Earlier this month, Australia’s two premier energy companies Woodside Energy (ASX: WDS) and Santos (ASX: STO) announced they are in “preliminary discussions” regarding a potential merger. It is a tantalising prospect, which could potentially create an $80 billion energy juggernaut likely ranking in the top 10 globally.
Several brokers have weighed in on the merger, which faces substantial hurdles from the respective boards and shareholders, as well as the ACCC. As I perused the broker research notes for today, a particular note from Citi caught my eye as I feel it went a step further than the usual merger commentary. Citi has reiterated their view that there’s a potential “pairs trade” on Woodside and Santos.
A pairs trade involves simultaneously buying one stock and selling another. If you already own the stock which is marked for sale, then you’re simply dumping it from your portfolio. But if you don’t own it, (or even if you do) there’s another possibility here, you could choose to short that stock.
Boo! Short selling! Short sellers are evil, nasty villains lurking in dark hedge fund trading rooms, and who are out to destroy the portfolios of honest, average investors, right?
Not in my opinion.
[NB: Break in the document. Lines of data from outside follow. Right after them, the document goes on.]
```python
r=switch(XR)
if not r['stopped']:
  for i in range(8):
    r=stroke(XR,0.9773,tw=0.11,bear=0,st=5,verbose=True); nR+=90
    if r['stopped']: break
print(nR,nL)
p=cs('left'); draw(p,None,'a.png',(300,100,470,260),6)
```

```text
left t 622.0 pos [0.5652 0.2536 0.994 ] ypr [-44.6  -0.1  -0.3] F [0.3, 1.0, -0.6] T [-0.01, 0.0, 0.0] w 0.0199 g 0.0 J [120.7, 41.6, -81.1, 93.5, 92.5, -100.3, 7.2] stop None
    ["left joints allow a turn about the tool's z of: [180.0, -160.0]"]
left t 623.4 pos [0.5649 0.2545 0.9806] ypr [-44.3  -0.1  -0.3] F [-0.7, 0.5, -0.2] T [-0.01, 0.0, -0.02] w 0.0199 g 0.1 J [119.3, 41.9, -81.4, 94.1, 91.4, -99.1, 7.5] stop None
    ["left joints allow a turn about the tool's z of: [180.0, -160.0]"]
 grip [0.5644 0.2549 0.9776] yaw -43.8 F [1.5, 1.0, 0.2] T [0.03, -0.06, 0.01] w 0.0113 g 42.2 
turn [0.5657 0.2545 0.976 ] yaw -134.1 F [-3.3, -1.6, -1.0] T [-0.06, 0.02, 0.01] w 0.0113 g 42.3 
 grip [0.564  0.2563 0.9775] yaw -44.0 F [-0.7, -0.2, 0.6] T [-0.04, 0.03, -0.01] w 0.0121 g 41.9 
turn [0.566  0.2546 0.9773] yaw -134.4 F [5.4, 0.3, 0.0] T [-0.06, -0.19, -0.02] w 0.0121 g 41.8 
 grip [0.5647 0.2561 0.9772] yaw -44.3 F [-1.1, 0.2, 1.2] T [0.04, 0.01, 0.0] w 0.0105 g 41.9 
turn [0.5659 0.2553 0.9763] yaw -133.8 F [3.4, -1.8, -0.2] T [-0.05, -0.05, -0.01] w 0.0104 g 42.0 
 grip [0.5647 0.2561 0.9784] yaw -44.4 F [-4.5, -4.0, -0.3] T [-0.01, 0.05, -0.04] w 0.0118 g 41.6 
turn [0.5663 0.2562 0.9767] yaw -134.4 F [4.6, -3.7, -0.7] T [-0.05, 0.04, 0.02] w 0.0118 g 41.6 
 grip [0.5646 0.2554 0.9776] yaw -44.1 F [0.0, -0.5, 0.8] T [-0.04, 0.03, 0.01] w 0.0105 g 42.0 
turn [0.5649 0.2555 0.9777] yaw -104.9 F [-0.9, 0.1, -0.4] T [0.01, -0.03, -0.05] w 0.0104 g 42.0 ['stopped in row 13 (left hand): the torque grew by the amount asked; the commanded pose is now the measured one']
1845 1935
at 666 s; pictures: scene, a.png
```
Short sellers are simply investors who perceive a mispricing in the market. They sell first, theoretically at a higher price, with a view to buying back in the future at a lower price. I can’t see how this is any different from a value investor buying a stock because they too perceive a mispricing in the market.
The main difference is short sellers sell stock which isn’t theirs. How do they do this? Well, they have to borrow that stock from an investor who intends to hold it for a very long time. The actual owner receives a fee for lending their shares to the short seller, and when the short seller is done, the owner gets their shares back and everything is hunky dory.
The Long term investors who lend stock out to short sellers tend to be your garden variety superannuation funds. Quite possibly the super fund your retirement savings are with right now. So as much as you may curse the short sellers bashing your favourite lithium stock’s price to oblivion, remember – the stock had to come from somewhere!
Anyways, back to the pairs trade. You’re typically trying to implement it on stocks which are quite similar. This will give you some natural protection against a broad market move where both stocks go up or both stocks go down. Under normal circumstances though, you’re trying to exploit a mispricing across the two stocks. One appears expensive and one appears cheap. The goal is to make a profit on the cheap one you buy, as well as make a profit on the expensive one you short.
Citi’s pair trade involves buying Santos and selling Woodside Energy. They’ve actually been in the trade since 15 June, so the current research note is more about whether it’s still valid. It is, according to Citi, but the merger has possibly muddied the waters in terms of what the broker calls “idiosyncratic risks”. This requires some “de-grossing” of the position size of the pairs trade.
Whilst Citi suggests a more modest position size for the trade, they still feel it has some way to go. That is, there remains scope for Santos stock to demonstrate “continued relative outperformance” over Woodside stock. The reasons for this view are:
Santos’s Barossa Project is less risky than Woodside’s Scarborough Project. Both projects are vitally important to the respective medium-to-long term growth profiles of each company. The value of Barossa is under-represented in Santos’s stock price compared to Scarborough in Woodside’s.
Given Santos is now “in play” as a result of the merger, it could open the door to strategic asset sales which could unlock extra value for shareholders, or more tantalisingly, the prospect of what Citi calls an “interloper” – which could enter the fray and lob a competing bid for the company.
If the deal doesn’t go through, Santos may look to implement a further sell down of their PNG LNG stake, possibly around 5%. This would be done to further de-gear the balance sheet.
Santos has a less onerous capex to return on invested capital (ROIC) profile than Woodside. This just means that Citi believes Santos is going to get far more bang for their invested buck compared to Woodside going forward – order of magnitude “flat” for Woodside versus “>20% top line growth” for Santos.
Woodside is more sensitive to the oil price weakness than Santos and will increasingly need to pursue mergers and acquisitions to maintain growth and its dividend yield.
Citi notes the main risk to the pairs trade, that is the aforementioned “idiosyncratic” risk, is the merger doesn’t proceed. In this scenario Woodside would naturally get a stock price boost (as the acquirer) and Santos a potential de-rating as the acquiree. If Woodside should get cold feet quickly, this would also likely reduce the chance of an interloper snooping into the deal.
It’s a super interesting take on the merger, and one which highlights the complexity in understanding the risks and rewards underlying the valuation of both companies should the merger succeed or fail. Citi’s final take can be inferred from their current rating and price targets for each stock. They rate Woodside as a “Sell” with a $26.50 price target, and Santos as a “Buy” with a $8.25 price target.